La finanziaria 2026 intende profilare una serie di provvedimenti che spingono nella direzione delle fasce più deboli e puntano a raggiungere tre obiettivi: crescita del Pil oltre l'1,2%, ridurre il divario tra potere d'acquisto e salari e rilanciare i consumi, in modo da ridar fiato alla marcata del settore manifatturiero. Una manifattura che paga lo scotto per essere più costosa, meno redditizia e in forti ritardi in termini di innovazione tecnologica e preparazione degli addetti. Elementi che sommati portano un'offerta, interna e sui mercati internazionali, in ambasce, nonostante il prestigio del Made in Italy e la forte capacità dei nostri imprenditori di collocare i prodotti in ogni dove nel globo.
Il recupero di competitività non può che avvenire attraverso gli investimenti in R&S che si possono realizzare con l'innovazione tecnologica, purtroppo dimensioni, scarso capitale proprio e sovente inefficienze manageriali, spingono a peggiorare la capacità di reggere le difficoltà che, da aprile in poi, sono aggravate dai dazi Trumpiani e da un cambio dollaro così debole da avere perso, da inizio anno, oltre 12 punti sull'euro. L'assestamento del cambio dovrebbe attestarsi sull'euro sull'1,15, troppo alto per reggere insieme cambio e dazi.
Difficile ritenere qualunque supporto pubblico, se non in molte decine di miliardi di euro, di essere in grado di ridare impulso all'industria italiana, servire allora più che finanziare - visto le modeste possibilità - alleggerire le condizioni che rendono debole il sistema produttivo. Tra le prime, per parte rilevante di ogni tipo di produzione , c'è un costo dell'energia, superiore del 50% a quello dei competitor Ue, facile a dirsi, gran rompicapo riuscirci.
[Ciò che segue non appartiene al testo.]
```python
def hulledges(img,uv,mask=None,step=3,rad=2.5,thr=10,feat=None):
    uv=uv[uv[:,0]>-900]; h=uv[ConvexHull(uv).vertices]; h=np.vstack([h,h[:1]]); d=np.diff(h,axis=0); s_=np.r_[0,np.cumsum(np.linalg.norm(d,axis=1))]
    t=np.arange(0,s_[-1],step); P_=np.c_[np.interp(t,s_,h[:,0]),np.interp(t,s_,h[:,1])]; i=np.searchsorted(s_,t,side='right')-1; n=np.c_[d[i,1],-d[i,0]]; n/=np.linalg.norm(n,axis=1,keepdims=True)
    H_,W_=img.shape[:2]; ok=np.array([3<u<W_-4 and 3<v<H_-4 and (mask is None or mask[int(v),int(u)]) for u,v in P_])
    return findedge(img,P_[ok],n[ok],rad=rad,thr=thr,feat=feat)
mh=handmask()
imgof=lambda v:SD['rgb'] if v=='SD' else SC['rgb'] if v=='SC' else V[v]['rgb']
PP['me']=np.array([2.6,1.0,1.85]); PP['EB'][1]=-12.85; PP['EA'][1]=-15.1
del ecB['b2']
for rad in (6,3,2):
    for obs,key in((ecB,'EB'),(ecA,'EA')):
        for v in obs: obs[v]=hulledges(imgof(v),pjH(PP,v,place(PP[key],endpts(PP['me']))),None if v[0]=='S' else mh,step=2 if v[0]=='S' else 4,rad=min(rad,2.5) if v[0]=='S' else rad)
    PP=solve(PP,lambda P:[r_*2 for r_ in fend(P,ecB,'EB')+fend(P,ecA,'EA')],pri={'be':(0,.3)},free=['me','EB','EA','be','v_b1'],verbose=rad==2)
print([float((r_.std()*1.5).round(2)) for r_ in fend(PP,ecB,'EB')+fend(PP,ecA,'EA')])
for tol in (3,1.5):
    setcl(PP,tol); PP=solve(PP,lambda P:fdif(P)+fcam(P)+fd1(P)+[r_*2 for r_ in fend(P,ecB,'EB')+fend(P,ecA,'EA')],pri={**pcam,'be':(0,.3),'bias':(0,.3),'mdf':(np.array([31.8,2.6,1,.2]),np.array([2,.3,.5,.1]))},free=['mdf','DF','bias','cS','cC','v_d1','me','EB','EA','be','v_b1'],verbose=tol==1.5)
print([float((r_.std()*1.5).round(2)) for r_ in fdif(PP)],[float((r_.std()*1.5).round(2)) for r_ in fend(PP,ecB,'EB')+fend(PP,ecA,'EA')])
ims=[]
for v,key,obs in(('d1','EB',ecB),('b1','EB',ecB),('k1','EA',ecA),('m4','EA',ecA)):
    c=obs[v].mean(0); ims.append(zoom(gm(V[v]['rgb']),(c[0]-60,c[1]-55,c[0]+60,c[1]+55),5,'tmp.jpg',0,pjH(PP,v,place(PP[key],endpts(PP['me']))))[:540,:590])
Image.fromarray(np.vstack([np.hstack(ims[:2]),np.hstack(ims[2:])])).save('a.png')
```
Il disaccoppiamento tra prezzo del gas e dell'elettricità, tanto sbandierato dalle aziende energivore, è una misura macroeconomica per separare le due voci di prezzo, ovvero di puntare alla separazione del modello in cui i due prezzi vengono distinti con quelli dell'elettricità che sono più stabili e prevedibili, a differenza di quelli del gas.
Ad adottare il modello in Europa sono, per ora, solo la Spagna e il Portogallo, entrambi i Paesi sono ai vertici della crescita del Pil 2024, il primo quasi del 2% e il secondo del 3,5%, previsioni confermate per l'anno in corso. Una seconda esigenza da correggere è il costo della burocrazia, che non è solo pubblica, ma sempre più anche privata da parte dei grandi gruppi a discapito del tessuto socio-economico, che ingessa i tempi e allontana gli investimenti. Per almeno limitarla nel pubblico serve la modernizzazione dell'intero apparato, mentre per il grande privato è una questione di economia di scala nel rapporto tra costi e benefici. Terza maxi esigenza deve essere ridimensionare evasione ed elusione, attraverso una politica dissuasiva che ne riduca l'attuale incidenza di oltre il 10% sul Pil, pari a circa 190 miliardi, di almeno l'1% annuo, in modo da dimezzarla in 5 anni.
Per riuscire nell'intento servirebbe un grande patto Paese tra politica, categorie economiche e sindacali, ma anche un senso di appartenenza al Paese in cui ciascuno, evita di sovraccaricare a discapito degli altri ea proprio vantaggio, ossia tutti quei comportamenti modello “mattonino LEGO”, fatti di evasione, scarsi impegno e rispetto e utilizzo della cosa e del servizio pubblico e tante altre minuzie che si uniscono diventano valanghe a discapito del sistema socio-economico, ovvero di tutti noi.